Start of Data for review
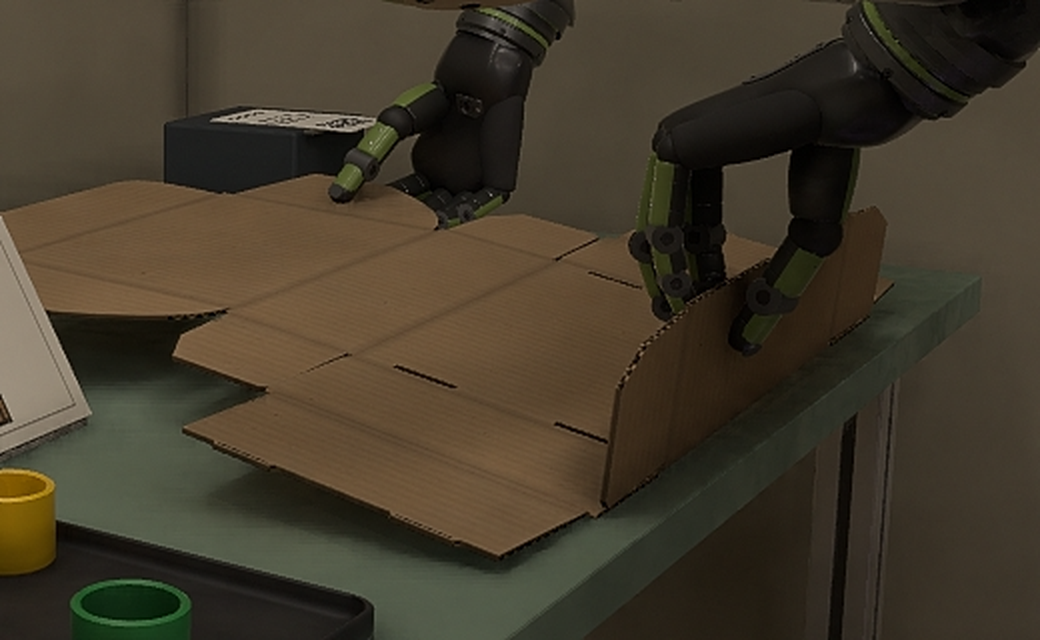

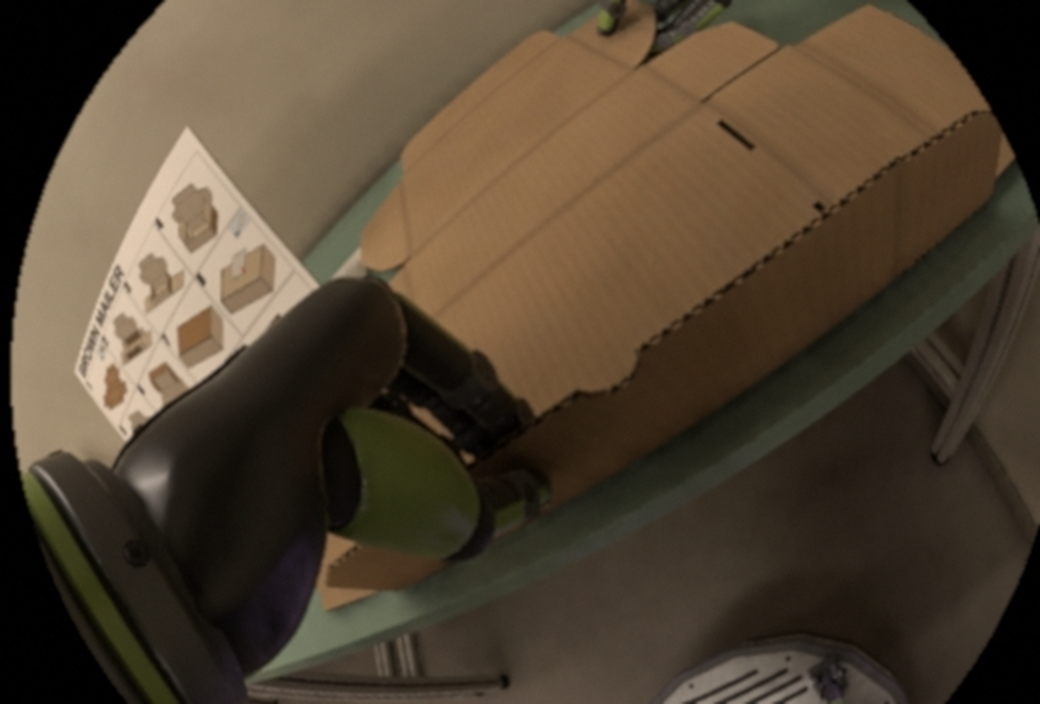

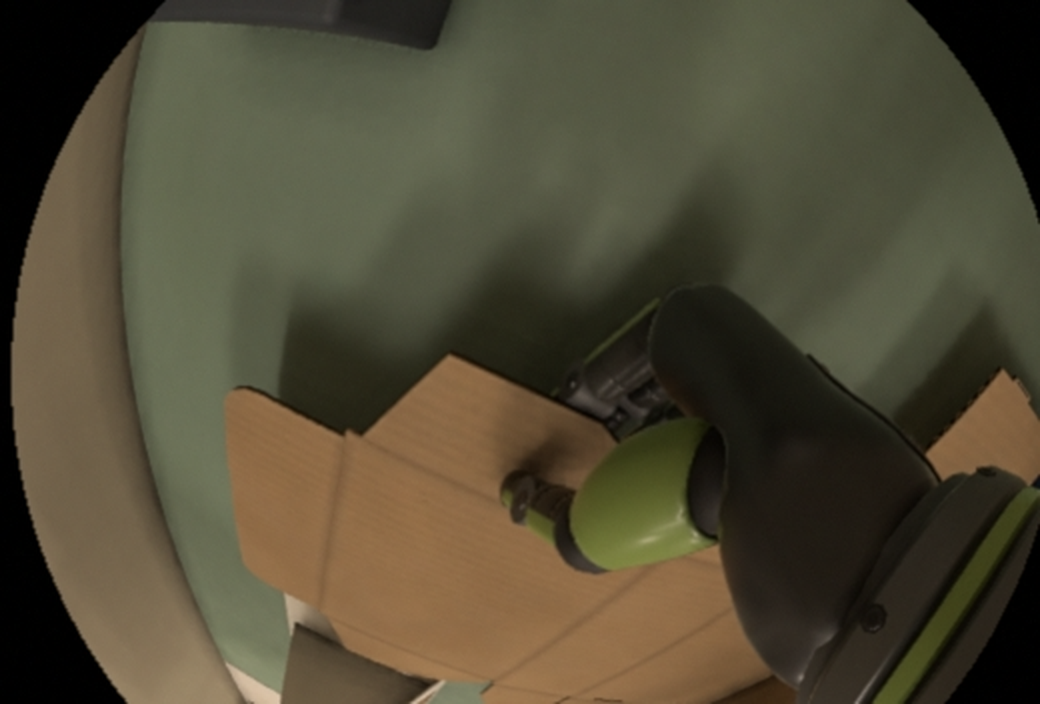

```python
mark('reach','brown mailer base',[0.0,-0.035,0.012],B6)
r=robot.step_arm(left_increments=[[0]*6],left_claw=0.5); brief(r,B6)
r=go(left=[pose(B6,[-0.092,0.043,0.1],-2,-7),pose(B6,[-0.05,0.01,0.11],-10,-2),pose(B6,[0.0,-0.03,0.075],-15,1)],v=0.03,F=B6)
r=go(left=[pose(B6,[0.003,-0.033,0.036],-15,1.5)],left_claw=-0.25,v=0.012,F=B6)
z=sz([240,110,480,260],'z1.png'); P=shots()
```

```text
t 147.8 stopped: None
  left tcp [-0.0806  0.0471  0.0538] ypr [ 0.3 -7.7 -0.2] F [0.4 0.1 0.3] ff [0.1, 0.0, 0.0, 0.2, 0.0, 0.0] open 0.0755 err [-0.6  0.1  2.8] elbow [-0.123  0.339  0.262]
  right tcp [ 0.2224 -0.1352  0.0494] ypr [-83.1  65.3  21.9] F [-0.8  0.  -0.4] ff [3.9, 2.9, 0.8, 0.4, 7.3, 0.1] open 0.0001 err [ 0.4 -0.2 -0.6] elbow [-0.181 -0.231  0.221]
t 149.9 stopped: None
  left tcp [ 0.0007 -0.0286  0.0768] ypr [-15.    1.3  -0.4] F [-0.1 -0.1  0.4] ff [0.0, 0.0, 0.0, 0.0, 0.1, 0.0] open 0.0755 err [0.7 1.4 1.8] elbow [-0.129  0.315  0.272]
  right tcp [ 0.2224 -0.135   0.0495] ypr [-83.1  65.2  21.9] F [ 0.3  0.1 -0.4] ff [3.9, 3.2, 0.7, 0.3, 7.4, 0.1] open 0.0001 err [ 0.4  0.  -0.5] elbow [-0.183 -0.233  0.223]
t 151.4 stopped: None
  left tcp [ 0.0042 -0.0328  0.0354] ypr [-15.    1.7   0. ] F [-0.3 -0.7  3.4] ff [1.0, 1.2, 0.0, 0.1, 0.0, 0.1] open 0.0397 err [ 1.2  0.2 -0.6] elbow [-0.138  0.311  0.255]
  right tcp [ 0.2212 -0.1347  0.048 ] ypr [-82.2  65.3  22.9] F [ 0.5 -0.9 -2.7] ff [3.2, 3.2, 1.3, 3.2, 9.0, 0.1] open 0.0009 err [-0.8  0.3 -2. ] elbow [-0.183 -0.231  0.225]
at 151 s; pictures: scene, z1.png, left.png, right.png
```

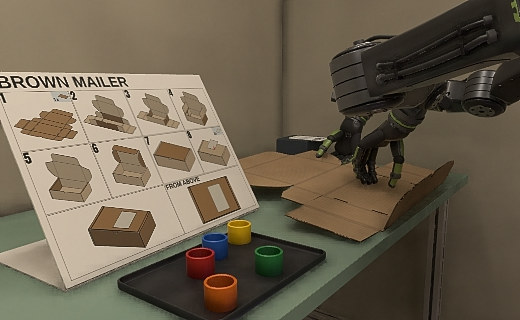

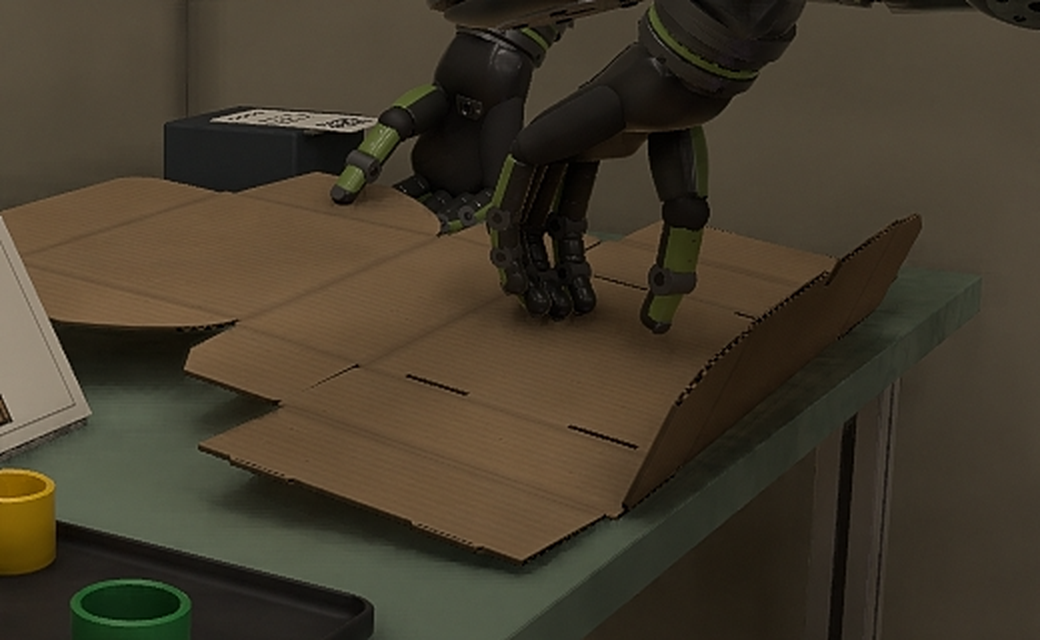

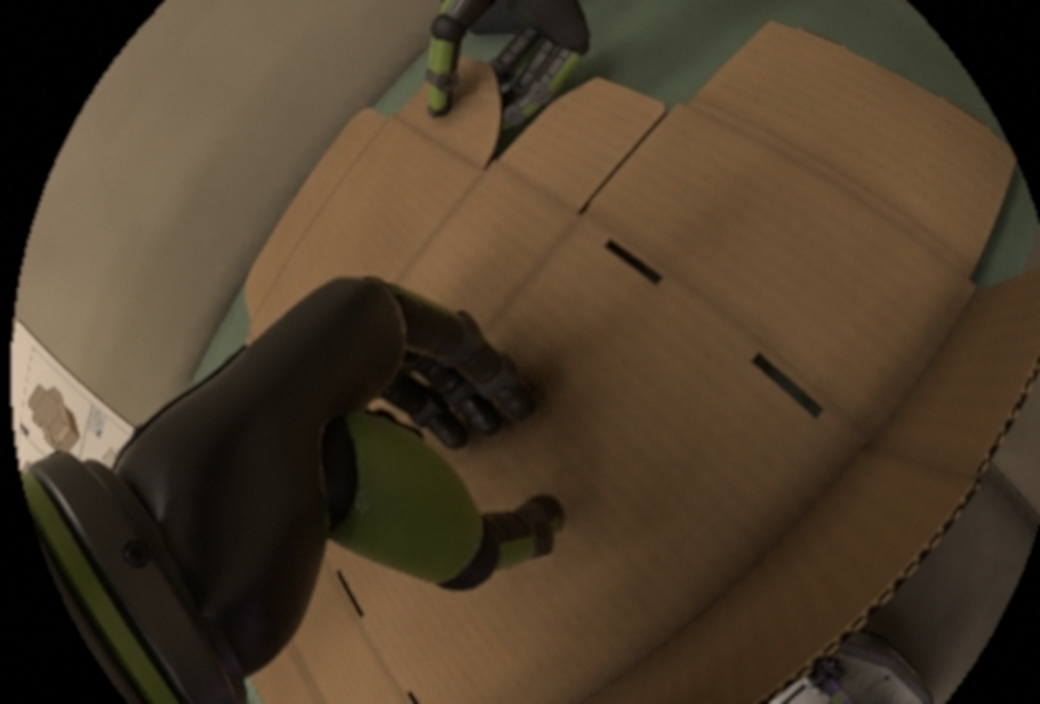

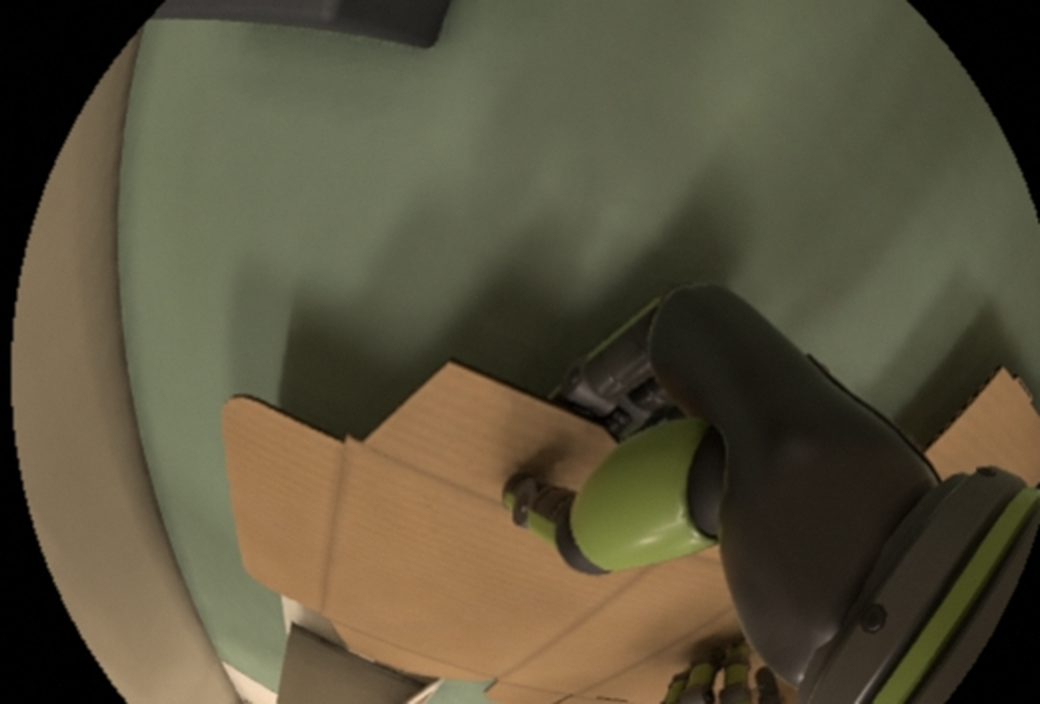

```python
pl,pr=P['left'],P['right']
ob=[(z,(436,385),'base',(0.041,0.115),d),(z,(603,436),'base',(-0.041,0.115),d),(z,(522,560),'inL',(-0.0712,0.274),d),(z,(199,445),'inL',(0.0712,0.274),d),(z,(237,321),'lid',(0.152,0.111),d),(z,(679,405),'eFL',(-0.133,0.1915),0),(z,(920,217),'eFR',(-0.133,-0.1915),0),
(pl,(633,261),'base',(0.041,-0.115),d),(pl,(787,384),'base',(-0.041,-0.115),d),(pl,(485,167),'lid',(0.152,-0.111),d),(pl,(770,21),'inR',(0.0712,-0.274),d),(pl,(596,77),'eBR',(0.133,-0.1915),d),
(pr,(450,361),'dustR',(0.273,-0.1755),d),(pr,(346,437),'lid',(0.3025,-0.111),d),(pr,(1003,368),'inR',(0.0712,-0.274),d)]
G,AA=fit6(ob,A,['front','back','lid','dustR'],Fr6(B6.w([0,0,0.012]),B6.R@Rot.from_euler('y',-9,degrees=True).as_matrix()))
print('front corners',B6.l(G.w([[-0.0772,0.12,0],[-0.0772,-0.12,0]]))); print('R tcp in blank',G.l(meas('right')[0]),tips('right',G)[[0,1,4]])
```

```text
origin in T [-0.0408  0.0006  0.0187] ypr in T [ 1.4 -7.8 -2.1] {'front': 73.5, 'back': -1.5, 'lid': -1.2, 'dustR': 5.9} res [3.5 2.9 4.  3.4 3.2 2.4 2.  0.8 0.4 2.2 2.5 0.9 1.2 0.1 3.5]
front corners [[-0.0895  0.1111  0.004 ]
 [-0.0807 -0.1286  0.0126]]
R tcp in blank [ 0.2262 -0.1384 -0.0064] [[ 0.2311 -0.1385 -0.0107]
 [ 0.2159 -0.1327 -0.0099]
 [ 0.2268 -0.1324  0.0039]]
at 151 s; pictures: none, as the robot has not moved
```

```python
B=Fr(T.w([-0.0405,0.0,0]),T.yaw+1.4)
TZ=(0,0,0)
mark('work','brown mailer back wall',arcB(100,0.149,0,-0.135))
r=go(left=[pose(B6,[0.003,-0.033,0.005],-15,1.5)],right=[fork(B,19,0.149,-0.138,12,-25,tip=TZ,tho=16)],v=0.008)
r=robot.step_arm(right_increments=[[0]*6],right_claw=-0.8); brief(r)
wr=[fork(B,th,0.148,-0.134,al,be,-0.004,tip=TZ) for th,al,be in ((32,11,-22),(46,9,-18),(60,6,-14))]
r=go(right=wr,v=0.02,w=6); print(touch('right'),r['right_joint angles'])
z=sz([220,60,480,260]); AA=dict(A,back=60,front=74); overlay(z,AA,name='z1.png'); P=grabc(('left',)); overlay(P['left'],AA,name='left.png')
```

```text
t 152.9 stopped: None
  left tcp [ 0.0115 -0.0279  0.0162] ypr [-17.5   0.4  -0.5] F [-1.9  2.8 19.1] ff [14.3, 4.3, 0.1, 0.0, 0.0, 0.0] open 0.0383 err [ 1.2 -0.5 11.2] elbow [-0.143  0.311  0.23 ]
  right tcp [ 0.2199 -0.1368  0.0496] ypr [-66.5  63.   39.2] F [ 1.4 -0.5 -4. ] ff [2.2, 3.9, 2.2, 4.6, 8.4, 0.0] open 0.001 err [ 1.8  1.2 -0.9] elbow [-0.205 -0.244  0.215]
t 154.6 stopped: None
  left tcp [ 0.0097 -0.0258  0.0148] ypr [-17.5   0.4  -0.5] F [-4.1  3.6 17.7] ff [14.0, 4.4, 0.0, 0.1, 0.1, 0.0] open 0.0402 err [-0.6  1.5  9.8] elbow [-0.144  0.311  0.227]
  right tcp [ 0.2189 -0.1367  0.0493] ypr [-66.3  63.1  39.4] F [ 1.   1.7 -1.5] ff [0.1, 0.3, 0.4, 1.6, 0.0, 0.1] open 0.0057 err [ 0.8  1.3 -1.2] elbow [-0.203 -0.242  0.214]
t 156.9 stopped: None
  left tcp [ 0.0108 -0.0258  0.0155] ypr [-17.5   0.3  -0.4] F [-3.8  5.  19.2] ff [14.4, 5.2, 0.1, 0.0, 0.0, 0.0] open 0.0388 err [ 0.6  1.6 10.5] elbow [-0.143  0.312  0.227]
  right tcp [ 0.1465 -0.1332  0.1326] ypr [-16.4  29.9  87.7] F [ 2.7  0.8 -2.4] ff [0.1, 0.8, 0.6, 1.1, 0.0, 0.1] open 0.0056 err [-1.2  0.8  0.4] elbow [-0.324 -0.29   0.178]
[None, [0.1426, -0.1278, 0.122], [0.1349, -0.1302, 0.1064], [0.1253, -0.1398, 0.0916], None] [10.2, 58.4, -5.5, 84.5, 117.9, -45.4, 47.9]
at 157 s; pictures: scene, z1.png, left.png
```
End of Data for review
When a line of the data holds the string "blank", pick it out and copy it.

print('front corners',B6.l(G.w([[-0.0772,0.12,0],[-0.0772,-0.12,0]]))); print('R tcp in blank',G.l(meas('right')[0]),tips('right',G)[[0,1,4]])
R tcp in blank [ 0.2262 -0.1384 -0.0064] [[ 0.2311 -0.1385 -0.0107]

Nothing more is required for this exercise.